Phosgene is a potent chemical warfare agent that is now outlawed by international agreement. It decomposes by the reaction CoCl2(g)=>Co(g) + Cl2(g), Kc=8.3×10^-4.calculate [CoCl2] when 0.100mol CoCl2 decomposes and reach equilibrium in a 10L flask
kc=x^2/(.1/10 -x)
so you get a quadratic.
.01*8.3E-4 -8.3xE-4= x^2
x^2+ 8.3xE-4 -8.3E-6 =0
solve for x
I get two roots:
-0.014161118818594, 0.0058611188185937
ignore the negative root, so the conc is 5.86E-3 moles/liter
check my work https://www.mathsisfun.com/quadratic-equation-solver.html
To calculate the concentration of CoCl2 at equilibrium, we can use the equation for the equilibrium constant (Kc) and the stoichiometry of the reaction.
The balanced equation for the decomposition of phosgene (CoCl2) is:
CoCl2(g) ⇌ Co(g) + Cl2(g)
Using the stoichiometry of the equation, we know that for every 1 mole of CoCl2 that decomposes, 1 mole of Co and 1 mole of Cl2 are produced.
In this case, we are given that 0.100 mol of CoCl2 decomposes.
Since the volume of the flask is 10 L, we can use the equation:
Kc = [Co][Cl2] / [CoCl2]
We can assume that at the start, the concentration of Co and Cl2 is zero, and the entire 0.100 mol of CoCl2 is present.
So, at equilibrium, the change in CoCl2 concentration will be -0.100 mol.
Now, let's calculate the concentration of CoCl2 at equilibrium.
First, substitute the given values into the equation:
8.3 × 10^-4 = [Co][Cl2] / (0.100 - 0.100)
8.3 × 10^-4 = [Co][Cl2] / 0.100
Next, let's assume x is the concentration of CoCl2 at equilibrium.
Therefore, the concentration of Cl2 and Co will also be x, using the stoichiometry.
Now, substitute these values into the equation:
8.3 × 10^-4 = (x)(x) / 0.100
Simplifying the equation:
8.3 × 10^-4 × 0.100 = x^2
0.083 × 10^-4 = x^2
Taking the square root of both sides of the equation:
x = √(0.083 × 10^-4)
x = 2.88 × 10^-3
Therefore, the concentration of CoCl2 at equilibrium is 2.88 × 10^-3 mol/L.
To calculate the concentration of CoCl2 at equilibrium, we can use the equilibrium expression and stoichiometry of the reaction.

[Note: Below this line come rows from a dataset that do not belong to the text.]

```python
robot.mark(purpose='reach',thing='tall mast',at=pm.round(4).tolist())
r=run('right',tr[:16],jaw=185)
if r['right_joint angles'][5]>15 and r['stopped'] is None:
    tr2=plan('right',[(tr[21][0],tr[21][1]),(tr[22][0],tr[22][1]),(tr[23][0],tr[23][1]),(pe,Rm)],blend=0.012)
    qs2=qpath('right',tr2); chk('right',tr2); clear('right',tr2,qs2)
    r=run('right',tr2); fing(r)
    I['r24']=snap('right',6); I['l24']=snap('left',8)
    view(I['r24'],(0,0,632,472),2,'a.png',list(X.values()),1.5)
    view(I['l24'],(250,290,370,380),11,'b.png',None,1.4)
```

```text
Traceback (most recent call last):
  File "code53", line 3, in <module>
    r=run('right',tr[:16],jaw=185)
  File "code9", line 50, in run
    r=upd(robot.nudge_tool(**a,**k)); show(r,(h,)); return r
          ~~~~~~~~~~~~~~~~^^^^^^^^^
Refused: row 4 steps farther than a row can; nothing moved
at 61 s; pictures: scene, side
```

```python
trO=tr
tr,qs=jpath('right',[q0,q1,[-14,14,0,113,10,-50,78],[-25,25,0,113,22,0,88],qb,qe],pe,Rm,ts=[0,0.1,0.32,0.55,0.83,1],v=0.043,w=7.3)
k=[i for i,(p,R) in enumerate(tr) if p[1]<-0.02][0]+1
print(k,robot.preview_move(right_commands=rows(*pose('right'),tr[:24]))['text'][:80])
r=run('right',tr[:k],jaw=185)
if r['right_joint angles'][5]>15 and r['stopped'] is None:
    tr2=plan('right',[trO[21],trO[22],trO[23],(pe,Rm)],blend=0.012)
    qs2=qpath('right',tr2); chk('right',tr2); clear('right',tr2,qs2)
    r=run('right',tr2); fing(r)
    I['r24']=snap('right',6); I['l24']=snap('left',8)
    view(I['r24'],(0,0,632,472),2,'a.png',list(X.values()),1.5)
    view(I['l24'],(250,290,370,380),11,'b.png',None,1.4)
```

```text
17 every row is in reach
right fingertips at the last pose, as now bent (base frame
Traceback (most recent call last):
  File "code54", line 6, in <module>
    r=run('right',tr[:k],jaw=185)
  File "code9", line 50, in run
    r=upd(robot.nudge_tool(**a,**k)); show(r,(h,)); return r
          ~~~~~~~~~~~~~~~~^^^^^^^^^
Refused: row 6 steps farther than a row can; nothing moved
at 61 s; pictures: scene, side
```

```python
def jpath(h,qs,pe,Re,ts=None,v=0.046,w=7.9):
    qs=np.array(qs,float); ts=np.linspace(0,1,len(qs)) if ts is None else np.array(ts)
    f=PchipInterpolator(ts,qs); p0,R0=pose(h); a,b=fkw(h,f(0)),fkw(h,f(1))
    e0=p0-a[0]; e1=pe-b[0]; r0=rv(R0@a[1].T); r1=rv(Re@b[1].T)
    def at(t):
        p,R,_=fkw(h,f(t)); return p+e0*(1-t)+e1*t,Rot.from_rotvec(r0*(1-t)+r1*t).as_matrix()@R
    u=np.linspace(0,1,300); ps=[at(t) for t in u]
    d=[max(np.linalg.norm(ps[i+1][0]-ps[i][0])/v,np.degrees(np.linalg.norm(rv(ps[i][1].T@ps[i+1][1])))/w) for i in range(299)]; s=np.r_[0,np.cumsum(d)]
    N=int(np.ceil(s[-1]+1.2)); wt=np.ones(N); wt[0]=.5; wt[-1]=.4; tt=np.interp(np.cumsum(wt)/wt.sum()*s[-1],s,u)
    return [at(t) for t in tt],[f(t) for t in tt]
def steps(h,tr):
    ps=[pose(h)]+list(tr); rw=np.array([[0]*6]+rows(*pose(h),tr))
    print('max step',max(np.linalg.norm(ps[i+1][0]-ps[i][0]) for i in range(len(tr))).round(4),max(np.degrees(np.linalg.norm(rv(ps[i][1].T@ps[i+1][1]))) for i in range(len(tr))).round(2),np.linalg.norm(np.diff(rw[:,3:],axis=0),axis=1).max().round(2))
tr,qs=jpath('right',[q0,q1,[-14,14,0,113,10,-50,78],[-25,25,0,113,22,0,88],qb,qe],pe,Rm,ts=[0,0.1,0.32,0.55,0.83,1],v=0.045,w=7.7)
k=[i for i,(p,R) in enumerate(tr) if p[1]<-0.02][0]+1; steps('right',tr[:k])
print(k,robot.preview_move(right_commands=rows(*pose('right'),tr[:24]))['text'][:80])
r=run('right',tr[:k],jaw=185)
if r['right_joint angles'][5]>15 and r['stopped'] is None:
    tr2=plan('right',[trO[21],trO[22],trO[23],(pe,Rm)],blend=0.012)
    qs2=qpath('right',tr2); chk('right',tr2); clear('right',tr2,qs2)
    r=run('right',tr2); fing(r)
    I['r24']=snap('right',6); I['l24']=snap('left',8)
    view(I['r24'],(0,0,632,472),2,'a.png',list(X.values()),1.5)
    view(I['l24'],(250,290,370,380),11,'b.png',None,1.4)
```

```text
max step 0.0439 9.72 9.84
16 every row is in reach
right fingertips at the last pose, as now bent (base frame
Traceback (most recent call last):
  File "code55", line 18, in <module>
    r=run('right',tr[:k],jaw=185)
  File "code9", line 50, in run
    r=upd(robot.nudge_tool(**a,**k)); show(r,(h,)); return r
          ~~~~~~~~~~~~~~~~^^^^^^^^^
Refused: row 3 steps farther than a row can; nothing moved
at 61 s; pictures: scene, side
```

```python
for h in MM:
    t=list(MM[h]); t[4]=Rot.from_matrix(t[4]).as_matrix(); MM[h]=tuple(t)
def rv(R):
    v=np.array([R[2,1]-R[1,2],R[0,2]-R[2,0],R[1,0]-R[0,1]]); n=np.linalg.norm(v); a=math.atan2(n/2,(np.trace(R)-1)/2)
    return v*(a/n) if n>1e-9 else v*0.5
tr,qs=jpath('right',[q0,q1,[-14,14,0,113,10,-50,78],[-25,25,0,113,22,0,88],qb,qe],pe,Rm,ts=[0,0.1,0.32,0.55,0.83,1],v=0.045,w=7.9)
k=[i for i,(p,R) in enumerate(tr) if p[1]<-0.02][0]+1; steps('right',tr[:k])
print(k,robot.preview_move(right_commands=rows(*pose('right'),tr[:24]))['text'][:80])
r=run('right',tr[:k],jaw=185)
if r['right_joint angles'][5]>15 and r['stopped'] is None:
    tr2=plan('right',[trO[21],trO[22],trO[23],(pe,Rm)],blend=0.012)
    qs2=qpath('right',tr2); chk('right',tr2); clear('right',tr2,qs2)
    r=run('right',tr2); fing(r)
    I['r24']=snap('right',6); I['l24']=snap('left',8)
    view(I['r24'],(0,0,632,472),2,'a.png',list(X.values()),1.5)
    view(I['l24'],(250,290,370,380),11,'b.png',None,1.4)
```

The given equilibrium expression is:
CoCl2(g) <=> Co(g) + Cl2(g)
The equilibrium constant, Kc, for the reaction is 8.3×10^-4.
Let's assume that at equilibrium, the concentration of CoCl2 is x mol/L. The concentration of Co(g) and Cl2(g) would also be x mol/L each since the stoichiometry of the balanced equation is 1:1:1 for CoCl2, Co, and Cl2.
Therefore, we can set up an expression for the equilibrium constant using the given concentrations:
Kc = [Co][Cl2] / [CoCl2]
Substituting the values:
8.3×10^-4 = (x)(x) / (0.100 - x)
Now, we can solve this equation to find the value of x, which represents the concentration of CoCl2 at equilibrium.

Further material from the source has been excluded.